Base de Pezão em Brasília tenta acordo sobre teto de gastos

Relator da recuperação fiscal, Pedro Paulo (PMDB-RJ), e o ministro do esporte, Leonardo Picciani, se reunirão com Rodrigo Maia, que estará como presidente em exercício

Por PALOMA SAVEDRA

Rio -  A base do governo do Rio na Câmara Federal e na Alerj vem fazendo uma ‘força-tarefa’ para que o Executivo Fluminense consiga acelerar a assinatura do Regime de Recuperação Fiscal. E, hoje, o relator do projeto que criou o regime, deputado Pedro Paulo (PMDB-RJ), e o ministro do Esporte, Leonardo Picciani, se reunirão às 10h com o presidente em exercício, Rodrigo Maia (DEM-RJ), no Palácio do Planalto.

No encontro, eles tentarão discutir com Maia uma saída para o Rio. Mais tarde, às 16h, Pedro Paulo se reunirá com a secretária do Tesouro Nacional, Ana Paula Vescovi. A conversa será pautada no maior obstáculo do governador Luiz Fernando Pezão para assinar o plano: o teto de gastos dos Poderes e órgãos estaduais.

Leia Mais:

O Executivo do Rio aprovou quatro projetos — o impopular aumento da alíquota previdenciária para 14%, a polêmica privatização da Cedae, a adesão ao plano, e mudanças nas regras de pensão — na Alerj, mas o Tesouro exige o cumprimento do teto de gastos, que está previsto na lei de recuperação fiscal como a alternativa para o governo não cortar triênio e licença-prêmio.

A proposta, porém, sofre resistência do Judiciário, Ministério Público e até do Legislativo, e não tem chances de passar, diz a base governista na Alerj.

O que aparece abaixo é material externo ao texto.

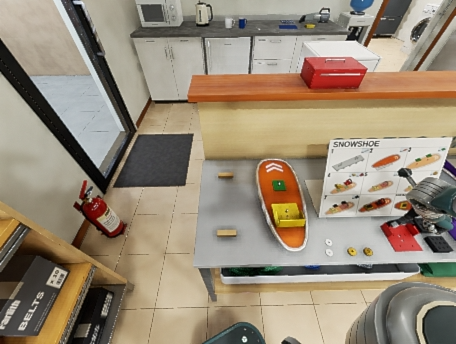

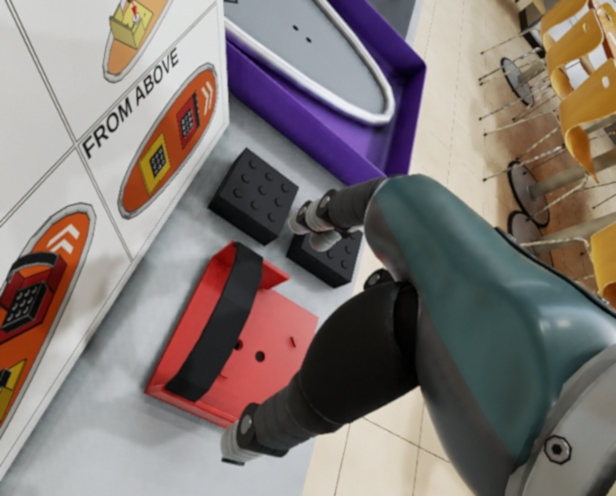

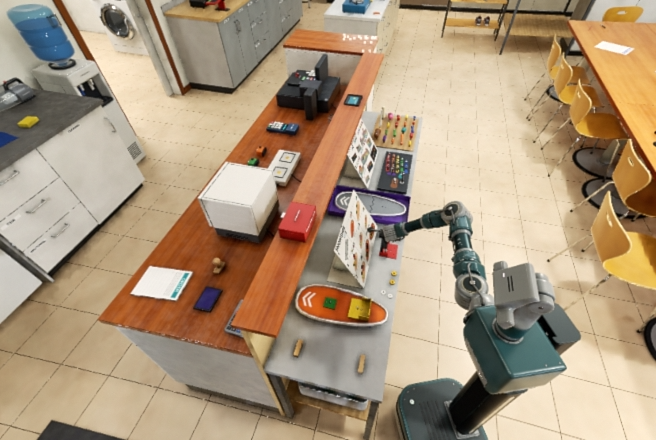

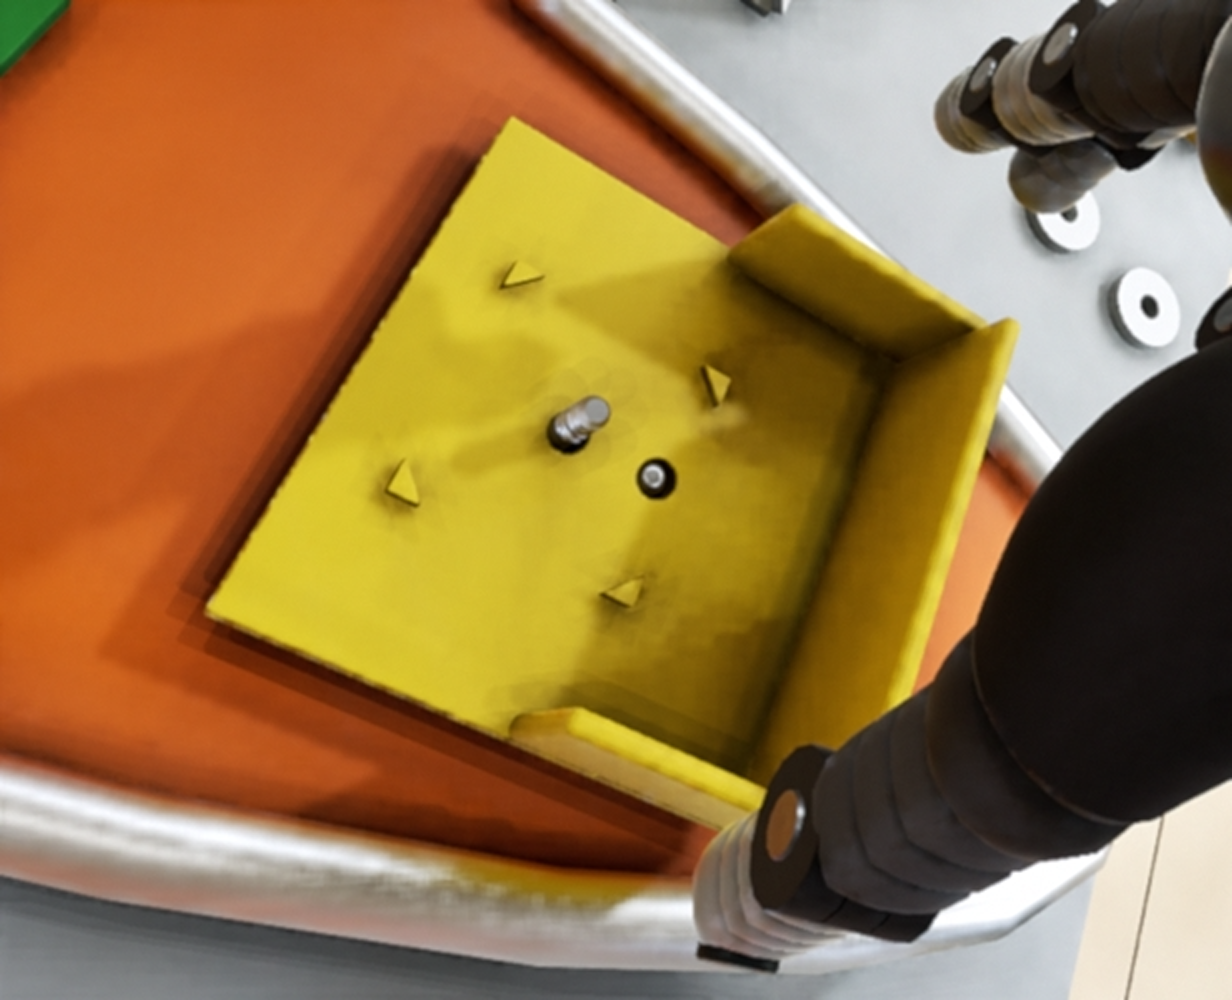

Agora, o Executivo do Rio alega que o Artigo 8º da lei federal que cria o regime já impõe ações de congelamento de gastos, ou seja, que o estado já cumprirá o teto, sendo “desnecessário criar lei estadual”.

Pedro Paulo discutirá com a secretária do Tesouro ainda outras possibilidades, como até mesmo de se criar lei do teto apenas para o Executivo: “E uma outra saída é mostrar que o volume de ajuste fiscal previsto para os próximos três anos (R$ 62,4 bilhões) será atingido com tudo o que já foi aprovado até agora (na Alerj) e o teto estaria dispensado”.

O regime suspende por três anos o pagamento de dívidas do estado com a União e prevê ajuste de R$ 62,4 bilhões em três anos (até 2019), além de empréstimos ao Rio.